Neuroendocrine tumor is a heterogeneous tumor originating from peptidergic neurons and neuroendocrine cells. It has unique clinical manifestations, pathological characteristics and treatment strategies. Early diagnosis and treatment are essential to improve the survival rate and quality of life of patients. Neuroendocrine tumor is a heterogeneous tumor originating from peptidergic neurons and neuroendocrine cells, with unique clinical manifestations, pathological features and treatment strategies.

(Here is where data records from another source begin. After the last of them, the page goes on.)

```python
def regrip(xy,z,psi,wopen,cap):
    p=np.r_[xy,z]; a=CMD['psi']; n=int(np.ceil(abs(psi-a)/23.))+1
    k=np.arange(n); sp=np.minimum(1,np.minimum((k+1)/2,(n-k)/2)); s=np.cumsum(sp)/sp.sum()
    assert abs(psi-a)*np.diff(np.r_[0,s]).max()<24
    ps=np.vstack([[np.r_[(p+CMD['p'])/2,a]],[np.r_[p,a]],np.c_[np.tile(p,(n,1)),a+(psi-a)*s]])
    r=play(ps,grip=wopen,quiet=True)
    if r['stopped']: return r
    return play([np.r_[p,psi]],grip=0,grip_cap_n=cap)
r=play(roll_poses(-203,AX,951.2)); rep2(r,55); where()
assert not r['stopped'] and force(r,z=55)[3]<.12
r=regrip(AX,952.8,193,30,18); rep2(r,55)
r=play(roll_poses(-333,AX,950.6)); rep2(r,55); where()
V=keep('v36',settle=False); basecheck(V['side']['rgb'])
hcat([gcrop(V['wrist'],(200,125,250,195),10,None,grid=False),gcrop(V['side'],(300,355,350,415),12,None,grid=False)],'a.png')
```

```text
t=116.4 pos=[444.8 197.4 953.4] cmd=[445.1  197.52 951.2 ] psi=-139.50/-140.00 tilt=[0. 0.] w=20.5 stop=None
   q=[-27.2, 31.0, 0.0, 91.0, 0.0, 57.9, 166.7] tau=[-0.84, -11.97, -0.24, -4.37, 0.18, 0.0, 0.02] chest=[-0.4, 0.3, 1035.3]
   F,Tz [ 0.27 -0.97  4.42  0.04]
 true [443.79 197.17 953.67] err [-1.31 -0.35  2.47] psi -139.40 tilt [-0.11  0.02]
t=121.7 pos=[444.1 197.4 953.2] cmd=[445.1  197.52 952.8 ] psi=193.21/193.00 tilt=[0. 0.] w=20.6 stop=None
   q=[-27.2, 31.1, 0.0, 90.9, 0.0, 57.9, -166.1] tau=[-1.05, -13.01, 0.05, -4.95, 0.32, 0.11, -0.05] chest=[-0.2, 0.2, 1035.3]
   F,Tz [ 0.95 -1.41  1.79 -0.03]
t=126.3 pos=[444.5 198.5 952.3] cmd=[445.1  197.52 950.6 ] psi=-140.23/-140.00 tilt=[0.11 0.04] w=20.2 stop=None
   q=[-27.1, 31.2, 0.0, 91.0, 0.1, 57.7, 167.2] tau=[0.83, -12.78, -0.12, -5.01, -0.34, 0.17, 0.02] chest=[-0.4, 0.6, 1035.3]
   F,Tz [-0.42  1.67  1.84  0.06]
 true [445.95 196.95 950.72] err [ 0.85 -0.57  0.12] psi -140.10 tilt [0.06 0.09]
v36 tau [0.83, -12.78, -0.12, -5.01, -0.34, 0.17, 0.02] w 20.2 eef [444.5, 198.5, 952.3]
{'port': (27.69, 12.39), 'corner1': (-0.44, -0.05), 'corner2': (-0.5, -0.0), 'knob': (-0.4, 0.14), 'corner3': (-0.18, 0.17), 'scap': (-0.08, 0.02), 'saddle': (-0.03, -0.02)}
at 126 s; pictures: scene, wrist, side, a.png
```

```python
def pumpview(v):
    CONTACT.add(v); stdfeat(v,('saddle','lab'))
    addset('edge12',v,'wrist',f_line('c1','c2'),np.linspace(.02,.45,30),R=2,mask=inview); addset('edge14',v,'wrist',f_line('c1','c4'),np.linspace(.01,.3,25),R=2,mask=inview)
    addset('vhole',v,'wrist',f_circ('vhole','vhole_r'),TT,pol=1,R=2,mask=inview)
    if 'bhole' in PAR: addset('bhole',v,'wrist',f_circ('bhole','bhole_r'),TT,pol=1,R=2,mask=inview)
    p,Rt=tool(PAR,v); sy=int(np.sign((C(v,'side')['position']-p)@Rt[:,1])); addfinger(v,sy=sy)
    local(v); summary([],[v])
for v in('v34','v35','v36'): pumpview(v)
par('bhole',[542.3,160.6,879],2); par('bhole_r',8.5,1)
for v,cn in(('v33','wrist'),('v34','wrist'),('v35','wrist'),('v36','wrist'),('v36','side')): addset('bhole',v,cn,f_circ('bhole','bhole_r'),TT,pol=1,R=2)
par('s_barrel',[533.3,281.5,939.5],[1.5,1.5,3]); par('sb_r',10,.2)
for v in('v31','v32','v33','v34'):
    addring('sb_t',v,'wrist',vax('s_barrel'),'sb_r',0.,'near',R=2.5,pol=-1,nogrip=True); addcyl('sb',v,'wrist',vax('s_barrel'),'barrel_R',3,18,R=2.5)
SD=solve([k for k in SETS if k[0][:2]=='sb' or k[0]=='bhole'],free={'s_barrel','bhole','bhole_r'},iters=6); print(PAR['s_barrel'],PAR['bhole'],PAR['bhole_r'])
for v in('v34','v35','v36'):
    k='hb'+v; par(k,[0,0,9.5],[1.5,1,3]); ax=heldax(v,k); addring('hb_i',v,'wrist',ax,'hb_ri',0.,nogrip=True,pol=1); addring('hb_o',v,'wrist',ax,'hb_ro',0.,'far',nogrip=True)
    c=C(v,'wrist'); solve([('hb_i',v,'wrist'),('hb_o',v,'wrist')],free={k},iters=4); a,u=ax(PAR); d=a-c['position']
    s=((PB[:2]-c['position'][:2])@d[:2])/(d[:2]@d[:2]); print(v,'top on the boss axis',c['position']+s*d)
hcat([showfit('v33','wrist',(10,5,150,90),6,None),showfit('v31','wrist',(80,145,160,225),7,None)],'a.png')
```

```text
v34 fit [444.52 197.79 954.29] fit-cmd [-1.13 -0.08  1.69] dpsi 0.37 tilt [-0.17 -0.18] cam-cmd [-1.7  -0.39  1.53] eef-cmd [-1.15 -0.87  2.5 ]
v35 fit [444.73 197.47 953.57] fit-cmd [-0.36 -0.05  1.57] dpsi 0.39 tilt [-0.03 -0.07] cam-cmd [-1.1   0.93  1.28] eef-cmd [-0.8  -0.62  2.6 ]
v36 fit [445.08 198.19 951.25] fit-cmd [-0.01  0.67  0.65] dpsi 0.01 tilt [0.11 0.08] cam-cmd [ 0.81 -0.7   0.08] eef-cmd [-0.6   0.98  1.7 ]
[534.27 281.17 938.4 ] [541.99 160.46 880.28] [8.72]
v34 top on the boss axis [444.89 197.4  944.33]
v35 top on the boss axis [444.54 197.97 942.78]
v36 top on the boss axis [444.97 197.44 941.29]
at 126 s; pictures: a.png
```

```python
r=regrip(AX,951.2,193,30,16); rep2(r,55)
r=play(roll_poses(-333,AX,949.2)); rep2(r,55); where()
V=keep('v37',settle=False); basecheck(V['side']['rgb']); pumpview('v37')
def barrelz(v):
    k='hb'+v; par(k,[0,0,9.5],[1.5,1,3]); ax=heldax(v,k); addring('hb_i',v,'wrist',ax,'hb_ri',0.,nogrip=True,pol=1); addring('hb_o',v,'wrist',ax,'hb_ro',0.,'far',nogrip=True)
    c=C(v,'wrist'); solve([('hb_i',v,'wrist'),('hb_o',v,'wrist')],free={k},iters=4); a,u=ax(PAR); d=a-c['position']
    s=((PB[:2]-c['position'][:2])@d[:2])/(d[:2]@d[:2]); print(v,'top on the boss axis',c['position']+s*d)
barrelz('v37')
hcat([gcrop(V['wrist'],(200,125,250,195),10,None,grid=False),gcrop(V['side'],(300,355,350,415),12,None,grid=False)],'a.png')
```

Neuroendocrine tumors can occur in various parts of the body, the most common sites include gastrointestinal tract, pancreas, lung, thymus, thyroid and so on. These tumors can secrete a variety of bioactive substances, such as hormones, neurotransmitters, etc., and therefore can cause corresponding clinical symptoms. The diagnosis of neuroendocrine tumors mainly relies on comprehensive methods such as clinical manifestations, laboratory examinations, imaging examinations and pathological examinations. Treatment methods include surgical treatment, drug therapy, radionuclide therapy, etc. Specific treatment plan should be based on tumor location, size, differentiation degree, clinical symptoms and other factors. For high-risk groups, such as patients with neuroendocrine neoplasia, familial multiple endocrine adenomatosis, etc., regular screening should be performed for early detection and treatment. In addition, the treatment of neuroendocrine tumors requires the cooperation of multidisciplinary teams, including oncologists, endocrinologists, radiologists, pathologists, etc. At the same time, psychological support and quality of life of patients are also very important, doctors and family members should give full care and support to patients. In short, neuroendocrine tumors are a disease that requires comprehensive treatment, and early diagnosis and treatment are essential to improve the survival rate and quality of life of patients.